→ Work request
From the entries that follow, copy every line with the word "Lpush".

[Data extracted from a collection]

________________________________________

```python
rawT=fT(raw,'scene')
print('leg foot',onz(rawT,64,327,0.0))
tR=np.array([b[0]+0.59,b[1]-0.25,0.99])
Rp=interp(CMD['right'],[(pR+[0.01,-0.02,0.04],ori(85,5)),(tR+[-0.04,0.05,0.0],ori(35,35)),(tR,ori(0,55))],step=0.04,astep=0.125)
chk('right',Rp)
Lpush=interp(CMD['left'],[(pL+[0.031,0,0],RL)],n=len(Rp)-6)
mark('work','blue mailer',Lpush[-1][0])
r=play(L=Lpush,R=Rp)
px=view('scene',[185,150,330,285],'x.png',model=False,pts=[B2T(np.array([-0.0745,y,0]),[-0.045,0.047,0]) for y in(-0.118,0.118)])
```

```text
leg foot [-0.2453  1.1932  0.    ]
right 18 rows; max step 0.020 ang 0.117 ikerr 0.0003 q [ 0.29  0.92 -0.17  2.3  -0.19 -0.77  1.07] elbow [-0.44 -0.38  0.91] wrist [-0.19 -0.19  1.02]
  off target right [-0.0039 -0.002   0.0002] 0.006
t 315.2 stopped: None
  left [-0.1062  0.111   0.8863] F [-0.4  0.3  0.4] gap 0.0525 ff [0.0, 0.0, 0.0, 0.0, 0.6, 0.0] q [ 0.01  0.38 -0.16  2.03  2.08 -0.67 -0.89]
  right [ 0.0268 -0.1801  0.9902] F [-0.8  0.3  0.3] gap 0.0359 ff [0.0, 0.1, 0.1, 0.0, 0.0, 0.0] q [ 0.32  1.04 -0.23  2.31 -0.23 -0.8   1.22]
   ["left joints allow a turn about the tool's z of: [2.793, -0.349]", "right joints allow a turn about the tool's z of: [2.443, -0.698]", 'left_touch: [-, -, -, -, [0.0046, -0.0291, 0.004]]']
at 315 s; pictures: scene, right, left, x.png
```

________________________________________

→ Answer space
Lpush=interp(CMD['left'],[(pL+[0.031,0,0],RL)],n=len(Rp)-6)
mark('work','blue mailer',Lpush[-1][0])
r=play(L=Lpush,R=Rp)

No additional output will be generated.